Cell phones aren’t supposed to make you cry. Mine does, though, with pretty astonishing frequency.
I was watching a video posted online the other day — a dad, dancing to a song he loved, making his infant son laugh. The video moved through time as the dad and son both aged, and ended with the son dancing to the same song with his own son, while FaceTiming his elderly dad. Tears were streaming down my face at the end. This was an advertisement.

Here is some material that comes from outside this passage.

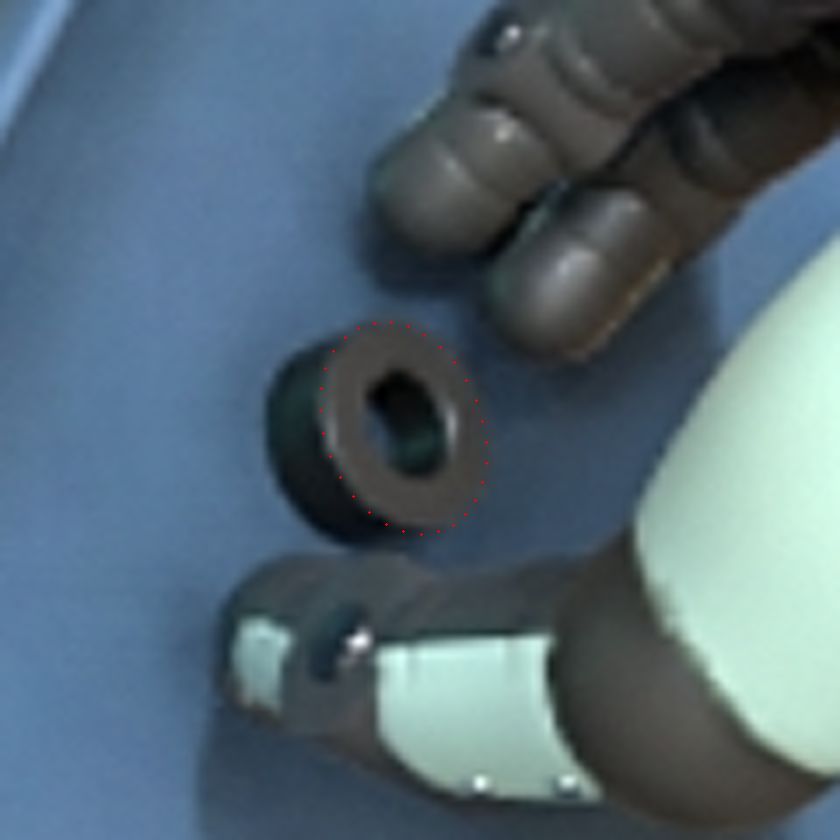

It’s not just ads that can switch on the ol’ waterworks. The news knows how to access all my emotions with the feel-good, viral videos that they snatch from the internet: “Watch this old man holding babies in the NICU!” “This cop gave his own boots to a homeless man!” “This pizza delivery guy drove four hours to take a dying man his favorite pizza!” Most of the time I’m a mess before they’re halfway through.
Even charities, trying to achieve their own good goals, appeal to the emotions pretty hard in their letters, emails, and photos. These people are experts at pulling at my heartstrings.
And often, they’re successful with me (at least, the charities are). Being generous feels good when the pamphlet shows a destitute-looking family. I imagine them poor by no fault of their own, victims of circumstance. A description of an innocent child who has been abused makes me feel sad and angry, and giving a donation can assuage my feelings of powerlessness.
Obviously, though, things aren’t always so straightforward. When we consider the people and communities that challenge us, or that fly in the face of what we believe to be true, being generous — with our money, but also with our judgment — is just plain hard.
Think of the sibling who always pushes our buttons; the drug-addicted pregnant woman; the criminal; the refugee seeking asylum — how often do we allow ourselves to be generous enough even to open our hearts to listen to them or consider their stories? It’s easier to stick with whatever narrative we’ve already told ourselves about them: it’s their fault, they’ve sinned, they’re less worthy.
But God asks something else of us. God asks us to allow our hearts to be moved with compassion and tenderness by the complicated, flawed people around us.
Father Greg Boyle, a Jesuit priest who works with gang members in LA (talk about complicated), puts it this way: “Here is what we seek: a compassion that can stand in awe at what the poor have to carry rather than stand in judgment at how they carry it.” He is speaking of the poor, but God asks this compassion of us with everyone we meet, no matter how messy their life is or how difficult our relationship with them is.
When we encounter those who are difficult to love, whether because of their personality, their circumstance, their crime, or our own opinions, we must pause and ask ourselves: “What is the most generous interpretation of this person’s story?”
Perhaps in this way we can get a taste of God’s endless, generous mercy toward us, and we can recognize the face of God in our brothers and sisters more easily.